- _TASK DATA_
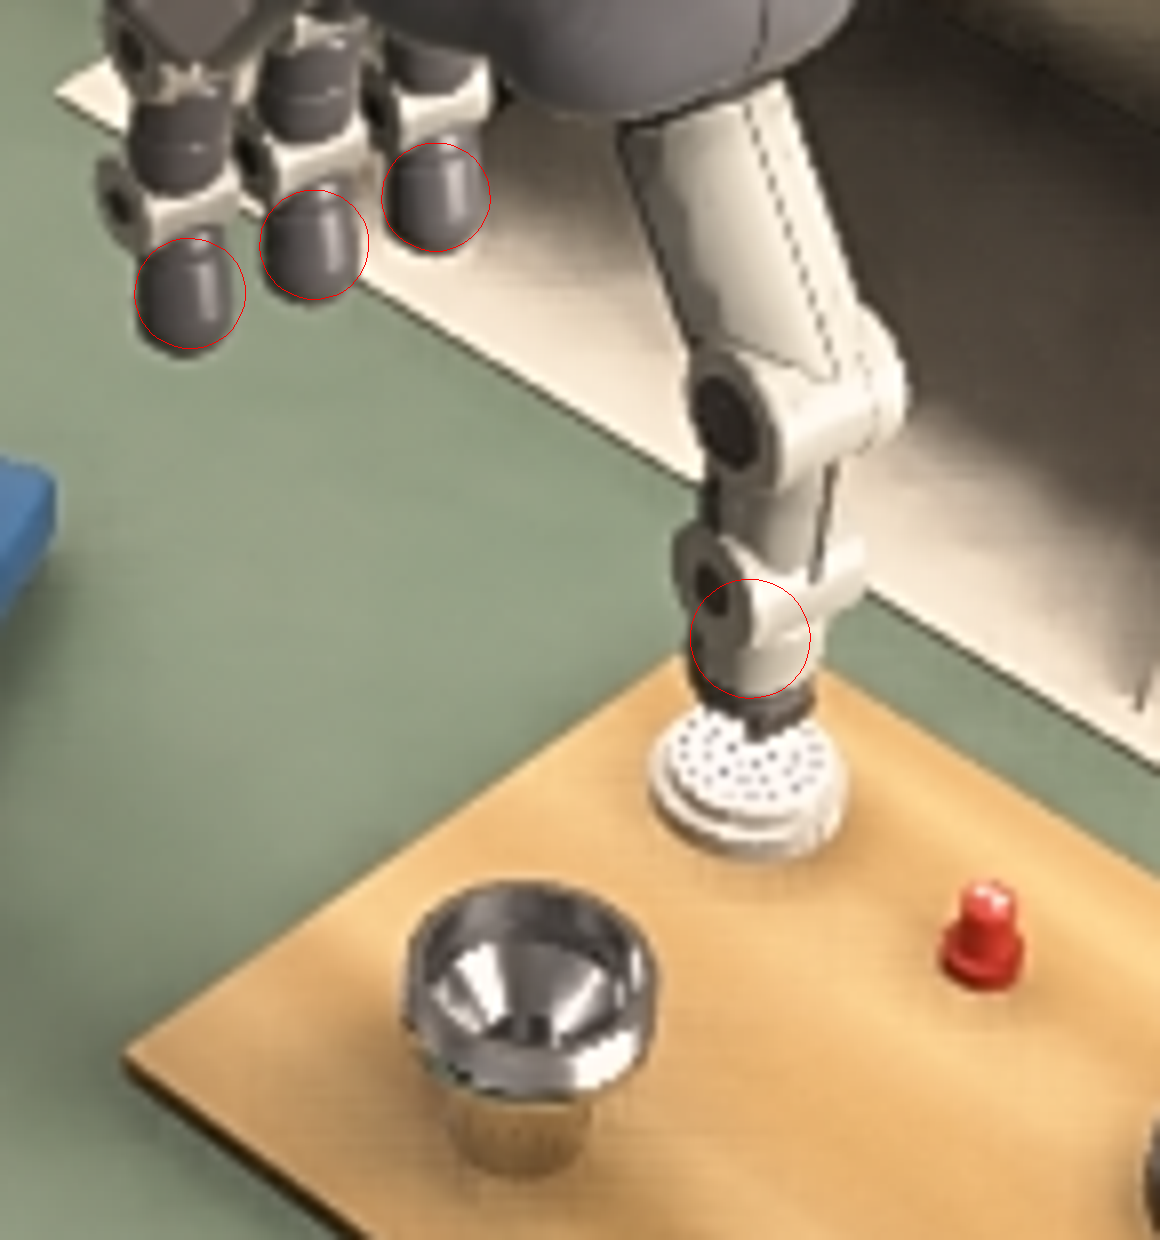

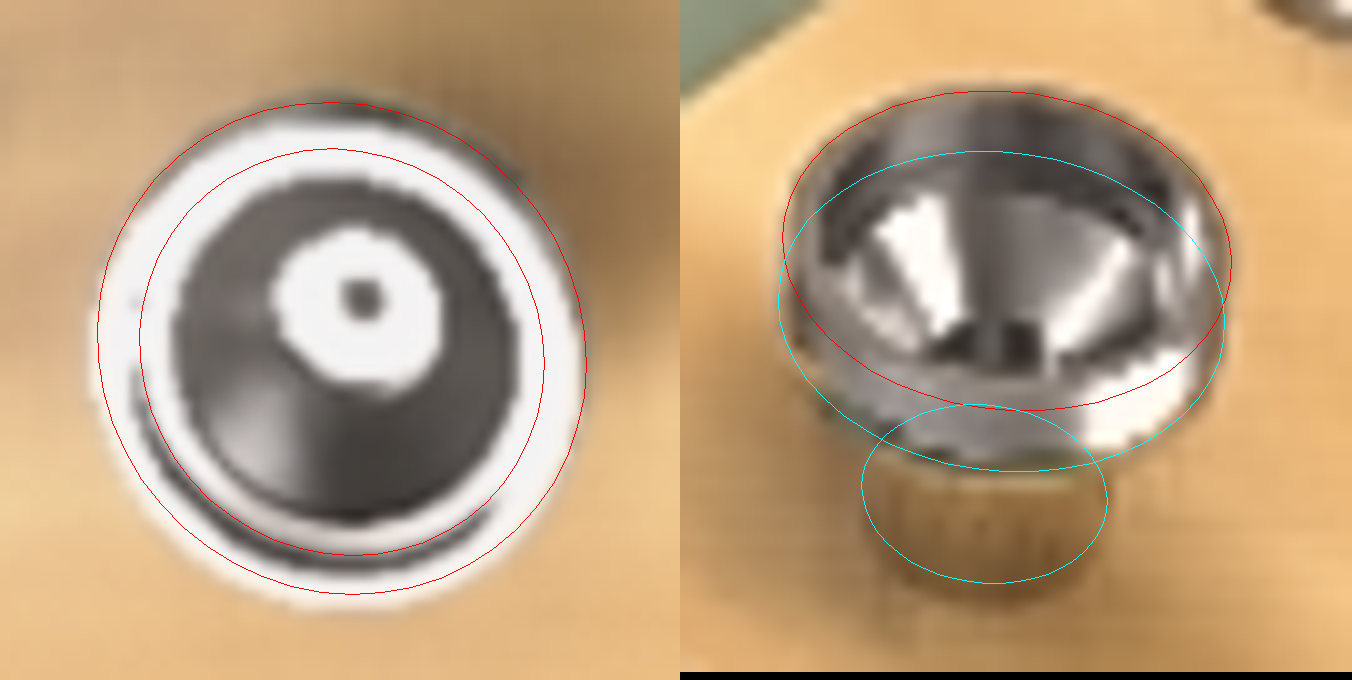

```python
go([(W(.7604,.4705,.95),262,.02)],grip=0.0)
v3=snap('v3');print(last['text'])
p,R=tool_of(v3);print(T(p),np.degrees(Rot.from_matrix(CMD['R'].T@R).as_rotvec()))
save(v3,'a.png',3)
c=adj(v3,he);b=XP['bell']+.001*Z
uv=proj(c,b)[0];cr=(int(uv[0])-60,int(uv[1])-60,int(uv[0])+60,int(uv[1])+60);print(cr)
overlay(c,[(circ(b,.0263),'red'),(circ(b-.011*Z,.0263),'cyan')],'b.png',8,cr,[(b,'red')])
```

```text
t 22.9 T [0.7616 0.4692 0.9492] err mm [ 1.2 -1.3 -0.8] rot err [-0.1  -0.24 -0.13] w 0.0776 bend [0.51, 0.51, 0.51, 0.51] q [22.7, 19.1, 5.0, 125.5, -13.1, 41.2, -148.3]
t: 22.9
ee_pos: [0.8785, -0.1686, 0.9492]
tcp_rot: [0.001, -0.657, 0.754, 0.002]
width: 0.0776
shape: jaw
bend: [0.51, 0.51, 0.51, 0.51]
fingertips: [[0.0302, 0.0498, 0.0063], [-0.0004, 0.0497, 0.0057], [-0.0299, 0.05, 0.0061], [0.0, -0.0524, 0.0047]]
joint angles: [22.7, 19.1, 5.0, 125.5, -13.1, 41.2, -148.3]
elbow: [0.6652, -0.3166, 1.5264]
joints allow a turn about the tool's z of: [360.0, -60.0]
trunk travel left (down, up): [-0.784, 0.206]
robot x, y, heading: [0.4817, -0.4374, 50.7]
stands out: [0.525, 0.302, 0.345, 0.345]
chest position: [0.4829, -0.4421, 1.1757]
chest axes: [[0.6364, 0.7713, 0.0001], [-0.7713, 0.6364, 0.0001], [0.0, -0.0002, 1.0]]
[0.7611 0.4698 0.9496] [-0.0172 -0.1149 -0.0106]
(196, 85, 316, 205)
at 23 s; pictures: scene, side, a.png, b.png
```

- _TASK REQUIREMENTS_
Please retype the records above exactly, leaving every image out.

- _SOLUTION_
```python
go([(W(.7604,.4705,.95),262,.02)],grip=0.0)
v3=snap('v3');print(last['text'])
p,R=tool_of(v3);print(T(p),np.degrees(Rot.from_matrix(CMD['R'].T@R).as_rotvec()))
save(v3,'a.png',3)
c=adj(v3,he);b=XP['bell']+.001*Z
uv=proj(c,b)[0];cr=(int(uv[0])-60,int(uv[1])-60,int(uv[0])+60,int(uv[1])+60);print(cr)
overlay(c,[(circ(b,.0263),'red'),(circ(b-.011*Z,.0263),'cyan')],'b.png',8,cr,[(b,'red')])
```

```text
t 22.9 T [0.7616 0.4692 0.9492] err mm [ 1.2 -1.3 -0.8] rot err [-0.1  -0.24 -0.13] w 0.0776 bend [0.51, 0.51, 0.51, 0.51] q [22.7, 19.1, 5.0, 125.5, -13.1, 41.2, -148.3]
t: 22.9
ee_pos: [0.8785, -0.1686, 0.9492]
tcp_rot: [0.001, -0.657, 0.754, 0.002]
width: 0.0776
shape: jaw
bend: [0.51, 0.51, 0.51, 0.51]
fingertips: [[0.0302, 0.0498, 0.0063], [-0.0004, 0.0497, 0.0057], [-0.0299, 0.05, 0.0061], [0.0, -0.0524, 0.0047]]
joint angles: [22.7, 19.1, 5.0, 125.5, -13.1, 41.2, -148.3]
elbow: [0.6652, -0.3166, 1.5264]
joints allow a turn about the tool's z of: [360.0, -60.0]
trunk travel left (down, up): [-0.784, 0.206]
robot x, y, heading: [0.4817, -0.4374, 50.7]
stands out: [0.525, 0.302, 0.345, 0.345]
chest position: [0.4829, -0.4421, 1.1757]
chest axes: [[0.6364, 0.7713, 0.0001], [-0.7713, 0.6364, 0.0001], [0.0, -0.0002, 1.0]]
[0.7611 0.4698 0.9496] [-0.0172 -0.1149 -0.0106]
(196, 85, 316, 205)
at 23 s; pictures: scene, side, a.png, b.png
```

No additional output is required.